Mes antécédents familiaux auraient pu me pousser vers le théâtre, mais j’y suis venu en empruntant un autre corridor : celui de la Marine. Pour se mettre à la page pendant la Guerre, la milice du Collège Sainte-Marie s’était métamorphosée en un corps de cadets à pattes d’éléphant. Les bureaux de son état-major avaient été casés puis oubliés dans un corridor dont chacune des portes peintes en blanc était percée d’un hublot. L’ancienne zone militaire débouchait sur une descente d’escalier assez raide et une imposante porte coupe-feu qui donnait accès à la salle du Gesù.

Dans ma troisième année de cours classique vint un temps où la moindre turbulence dans la classe provoquait une réaction générique des profs. La sanction tombait alors entre le point et la virgule sans qu’aucun d’eux ne quitte même des yeux le tableau noir qu’il blanchissait de craie ou le texte qu’il commentait : Germain ! la porte ! C’étaient également les deux seuls mots de français que pouvait éructer le grand fouet d’Irlandais qui nous enseignait l’anglais. Germain ! the porte ! Inutile de protester puisque tout le monde y trouvait son compte, moi comme les autres.

Chez les Jésuites, l’expulsion d’un cours obligeait l’exclus à se rendre au bureau du Préfet pour fournir une explication de sa mauvaise conduite et obtenir un billet de réintégration, le célèbre Admittetur. Une éventualité souhaitée dans les circonstances ni par l’offenseur, ni par les offensés. Je devais donc me perdre dans la nature pour le reste de la période et profiter de la pause pour me glisser en douce dans la suivante.

Se faire rare n’allait pas de soi et encore moins à un étage de grande circulation comme celui de la Préfecture. Heureux hasard ! l’entrée du local de la classe de Méthode C donnait sur le corridor de la Marine. Ce qui me permettait de trouver rapidement et subrepticement asile dans notre salle académique que la compagnie du Théâtre du Nouveau Monde partageait avec nos éducateurs depuis 1951.

Lors des rencontres qui regroupaient tous les élèves des Éléments français à la Philo II, la présence sur scène des décors des productions en cours apportait souvent une distance critique involontaire à un cérémonial plutôt convenu. Je me souviens que la trompe et les grandes oreilles d’Azouk, un éléphant facétieux coincé dans une fenêtre à l’avant-scène du décor d’une pièce qui portait son nom, avaient complètement volé le show à toute la distribution mensuelle des éloges et des blâmes. Impossible de chasser l’idée que le pachyderme ne rigolait pas dans sa trompe.

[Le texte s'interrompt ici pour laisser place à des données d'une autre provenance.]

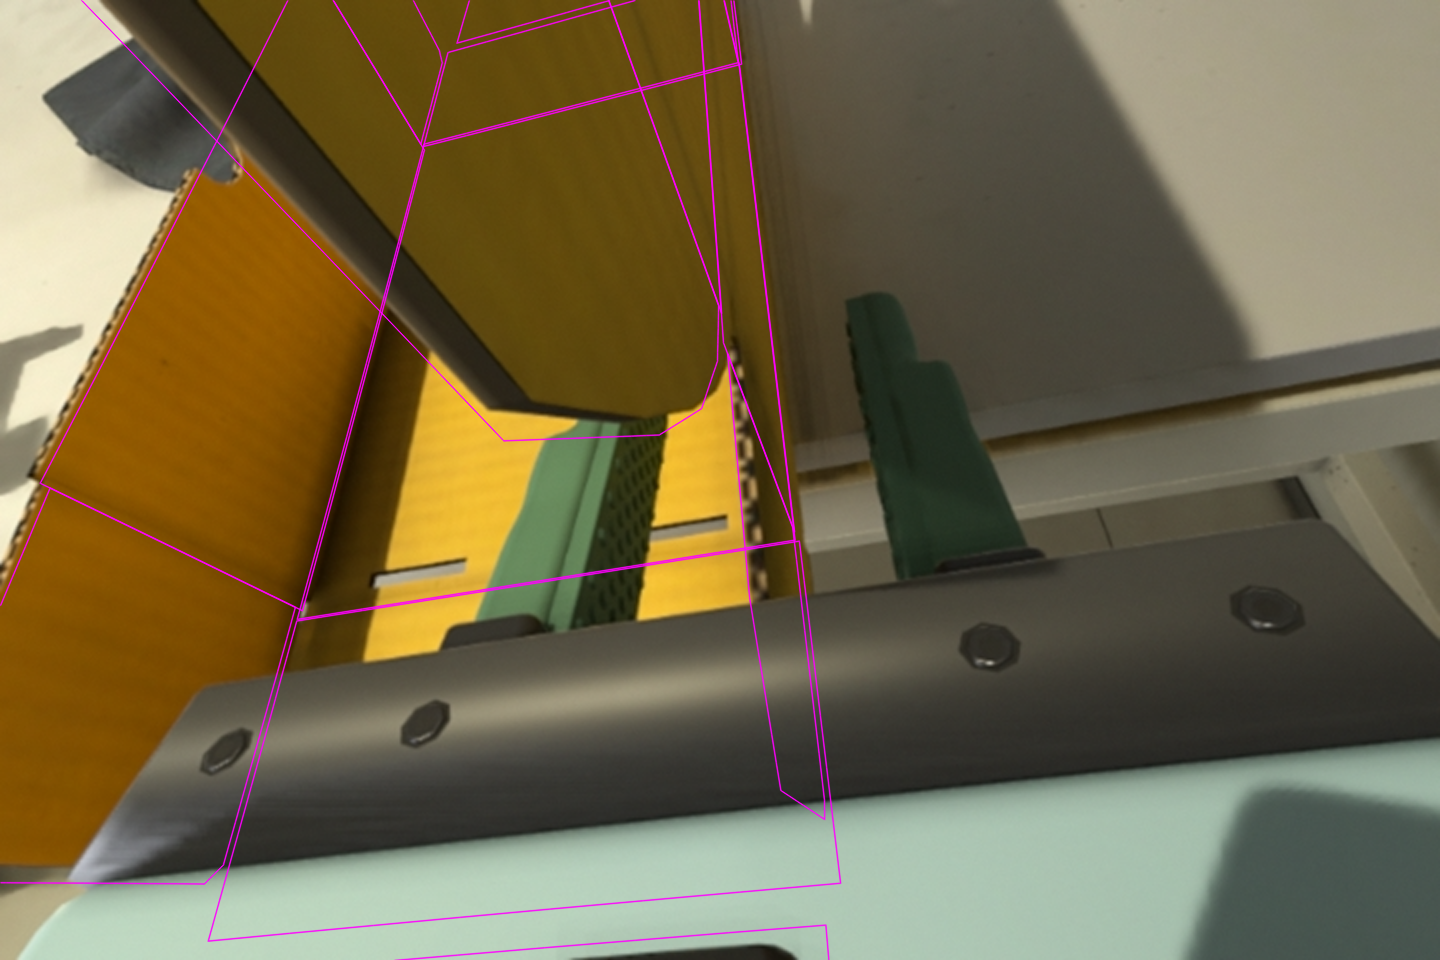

Le recteur Jos Paré qui n’était pas à l’aise avec le répertoire pourtant inoffensif du TNM l’était néanmoins tout à fait dans le décor naïf et le monde ahuri de Célimare le bien-aimé de Labiche. Atteint d’un âge plus que vénérable, le père Jos avait la douce manie de distribuer ses compliments à tout venant comme un goupillon compulsif. Cette saison-là, l’équipe de hockey du Sainte-Marie avait été expulsée de la ligue intercollégiale pour brutalité excessive. Sitôt après nous l’avoir annoncé, il n’avait pu s’empêcher d’ajouter avec un sourire candide : Mes p’tits enfants, j’vous félicite, j’vous félicite ! Labiche aurait pu écrire la scène.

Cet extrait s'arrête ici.